La série joue une fois de plus sur cette frontière entre comédie et drame, où le délire intérieur de Charles fait rire autant qu’il inquiète. La conclusion de l’épisode marque un tournant avec l’introduction de trois nouveaux personnages. Camila White, magnat de l’hôtellerie, Sebastian Steed, géant de la technologie, et Jay Pflug, héritier d’une fortune pharmaceutique, font une entrée remarquée dans la Velvet Room. Tous affichent des fortunes colossales et un pouvoir écrasant sur la ville. La mise en scène insiste sur un détail : la main bandée de Jay Pflug, qui suggère qu’il est lié à un élément crucial de l’enquête, peut-être même au meurtre en cours. 

Ce choix scénaristique place ces milliardaires au centre du récit et annonce une confrontation entre les enquêteurs amateurs et des figures quasi intouchables. L’arrivée de ces personnages pose aussi une question sur l’équilibre de la série.
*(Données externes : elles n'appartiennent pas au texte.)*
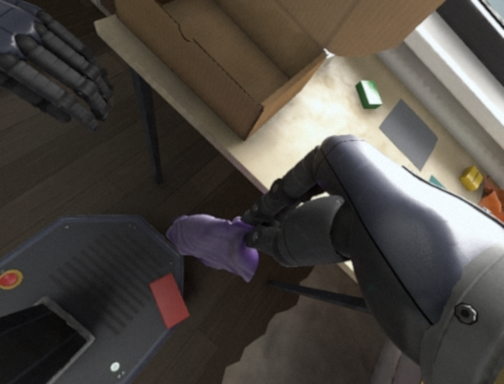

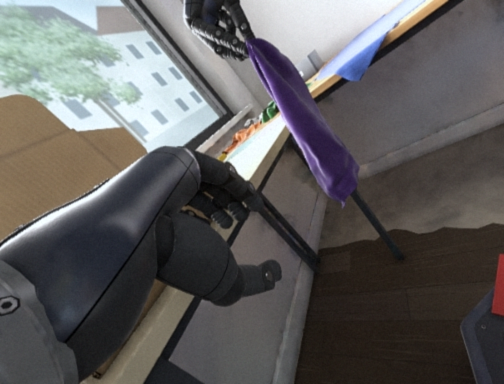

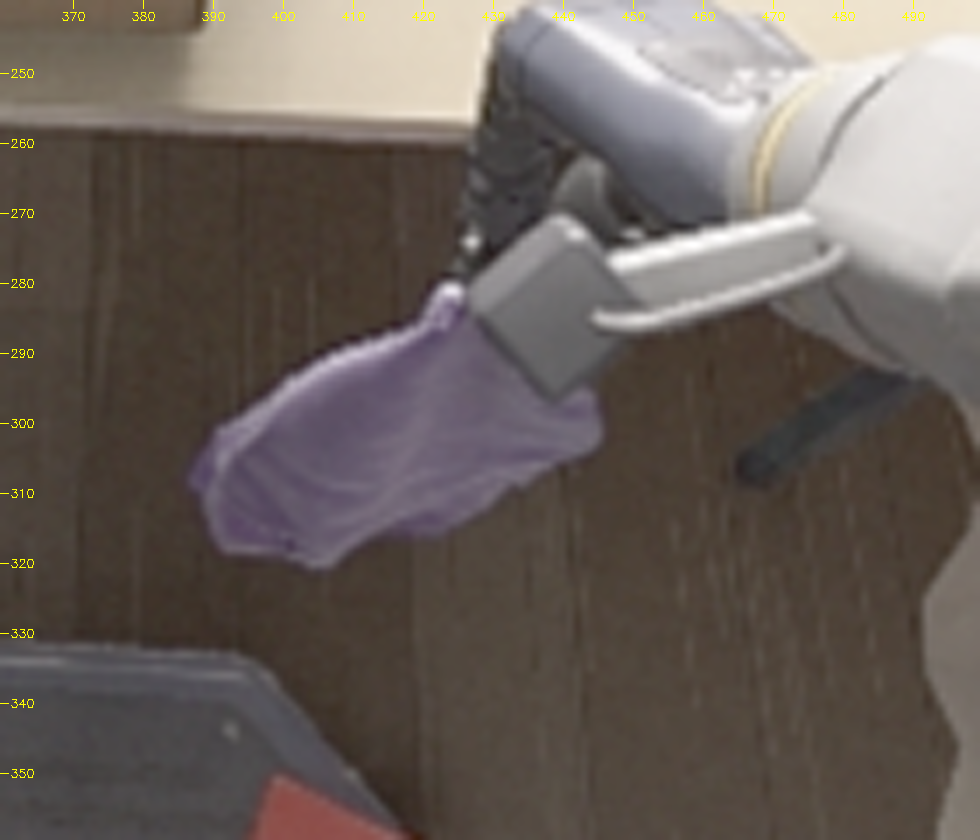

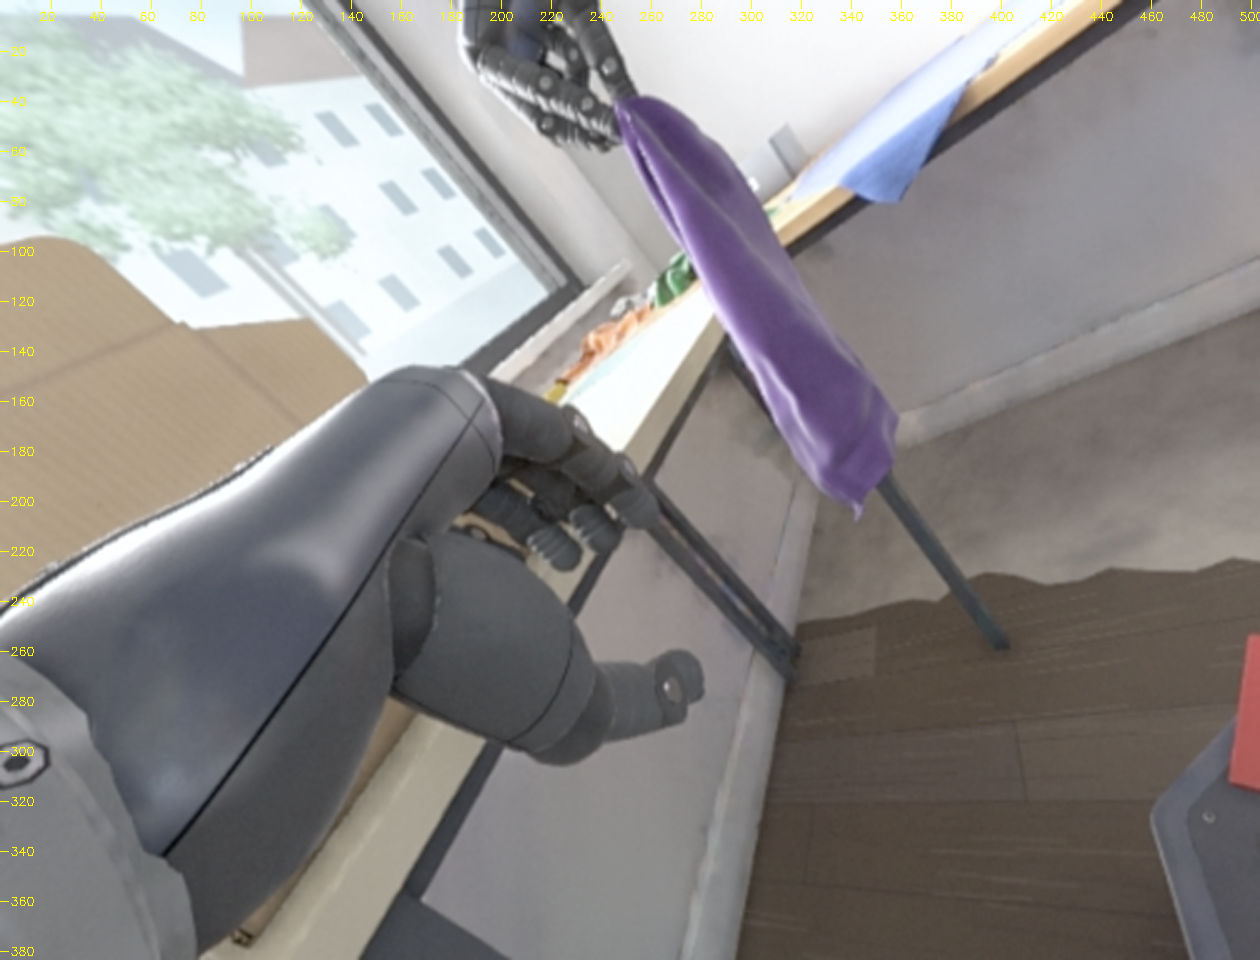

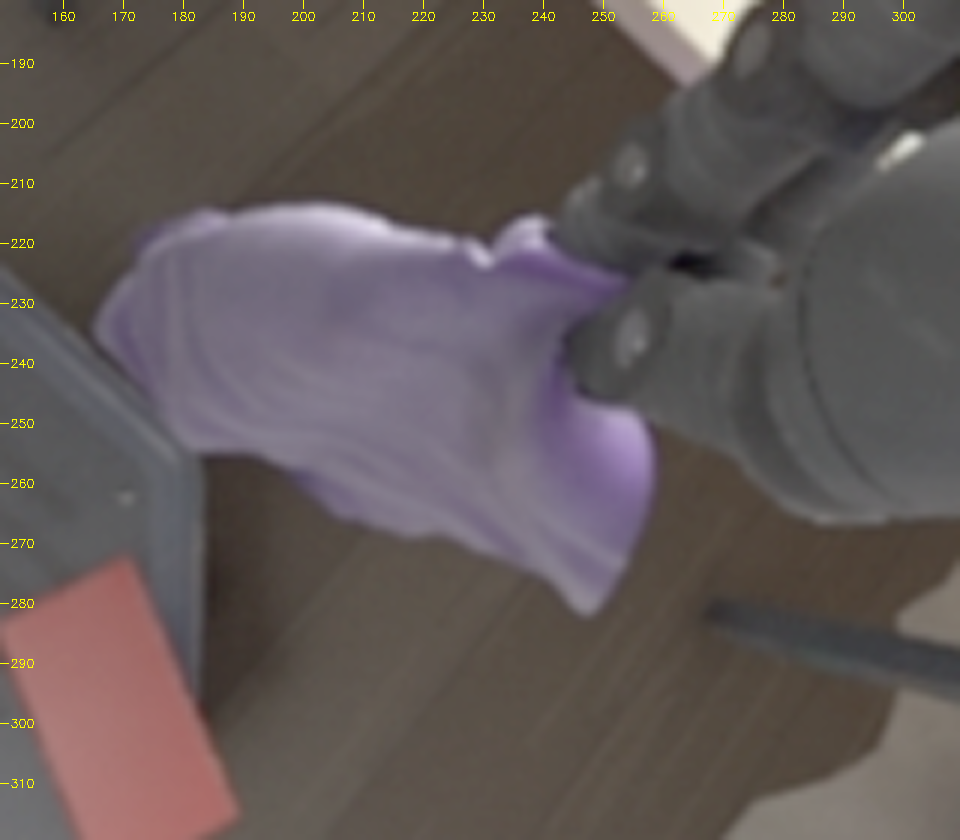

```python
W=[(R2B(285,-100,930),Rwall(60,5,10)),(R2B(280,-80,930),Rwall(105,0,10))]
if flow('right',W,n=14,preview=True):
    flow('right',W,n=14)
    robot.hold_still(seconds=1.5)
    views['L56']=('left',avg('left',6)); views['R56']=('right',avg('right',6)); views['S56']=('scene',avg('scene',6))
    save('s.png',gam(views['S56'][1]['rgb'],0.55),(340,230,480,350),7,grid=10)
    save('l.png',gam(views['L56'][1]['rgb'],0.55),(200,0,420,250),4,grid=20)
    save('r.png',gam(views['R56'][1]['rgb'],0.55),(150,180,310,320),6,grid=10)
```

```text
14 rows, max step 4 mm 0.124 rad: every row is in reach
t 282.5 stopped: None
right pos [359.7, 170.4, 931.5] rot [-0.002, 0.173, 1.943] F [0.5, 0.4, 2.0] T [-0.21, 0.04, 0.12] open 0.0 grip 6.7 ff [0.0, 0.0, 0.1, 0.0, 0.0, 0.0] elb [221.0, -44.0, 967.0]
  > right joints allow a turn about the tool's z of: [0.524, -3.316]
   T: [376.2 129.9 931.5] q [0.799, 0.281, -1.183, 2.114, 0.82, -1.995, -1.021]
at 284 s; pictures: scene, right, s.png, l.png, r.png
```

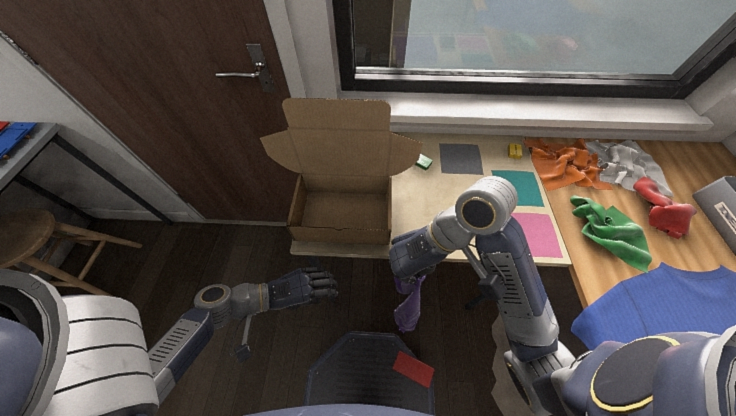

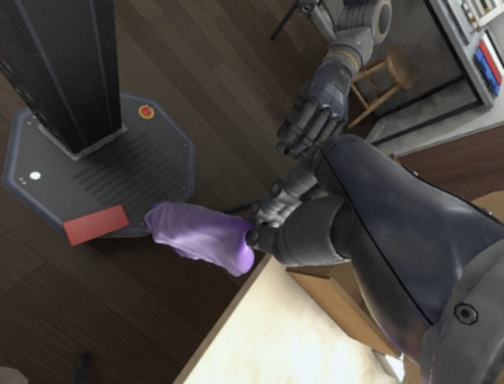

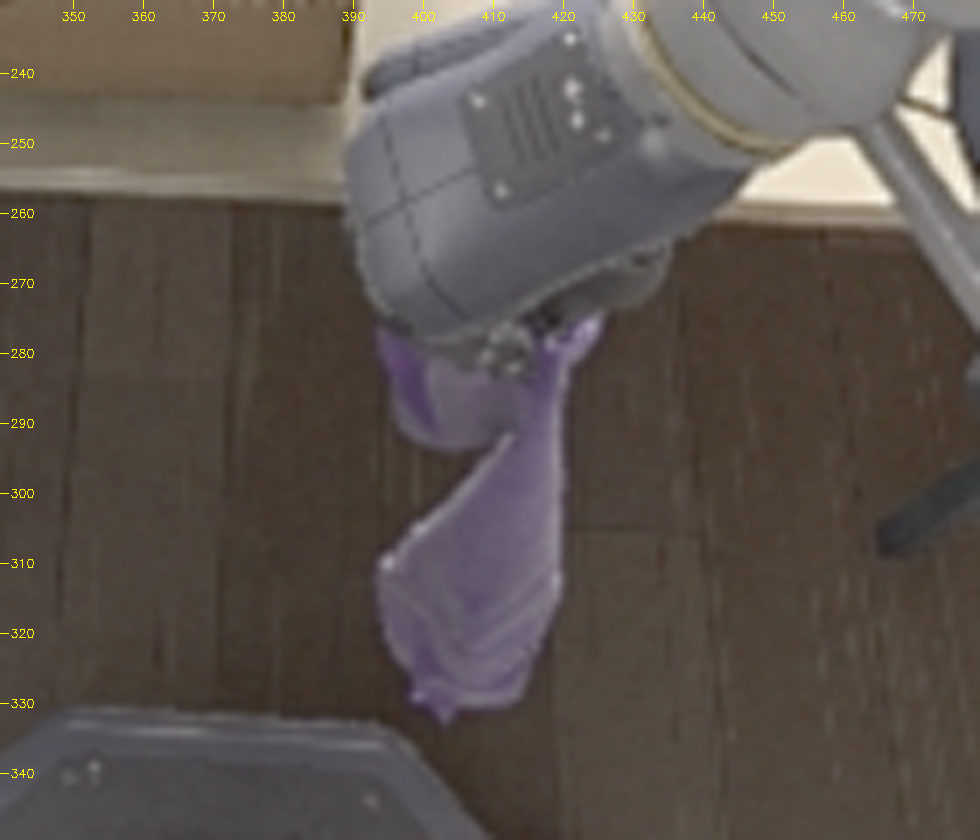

Depuis ses débuts, la force d’Only Murders in the Building repose sur la complicité du trio principal et l’ancrage dans un univers limité, celui de l’Arconia. L’introduction de figures aussi imposantes risque de diluer l’intrigue, mais elle peut aussi renouveler la série en confrontant les héros à des adversaires d’une toute autre ampleur. Ce troisième épisode s’inscrit dans une saison marquée par une abondance de visages connus. 

 

Après Téa Leoni, Bobby Cannavale, Dianne Wiest et Keegan-Michael Key, cette nouvelle salve d’invités renforce l’impression que la série mise de plus en plus sur le prestige de ses castings. Cela suscite une certaine ambivalence. D’un côté, ces apparitions créent l’événement et offrent des interactions inattendues. De l’autre, elles risquent de détourner l’attention de l’histoire principale. L’équilibre reste fragile : si les célébrités deviennent le moteur de l’intrigue, la dynamique du trio pourrait perdre de son impact. Pour l’instant, l’épisode conserve une cohérence grâce à la présence continue de Charles, Oliver et Mabel, mais le danger d’une dispersion plane.

L’épisode 3 de la saison 5 d’Only Murders in the Building confirme que la série n’a pas peur de s’aventurer en dehors de sa zone de confort. Avec la Velvet Room, elle enrichit son univers en y injectant une dose d’histoire et de clandestinité. Avec les hallucinations de Charles, elle explore la fragilité psychologique des personnages. Et avec l’arrivée de nouveaux milliardaires, elle élargit l’échelle de son intrigue. Le risque est réel : celui de perdre l’équilibre entre le mystère, l’humour et la complicité du trio principal. Mais cet épisode montre aussi que la série a encore des ressources pour surprendre, même après cinq saisons. La mort de Lester reste le point de départ, mais chaque nouvel élément complexifie un peu plus l’histoire et accroît l’attente pour la suite.

 

Note : 6.5/10. En bref, l’épisode 3 de la saison 5 d’Only Murders in the Building confirme que la série n’a pas peur de s’aventurer en dehors de sa zone de confort. Avec la Velvet Room, elle enrichit son univers en y injectant une dose d’histoire et de clandestinité.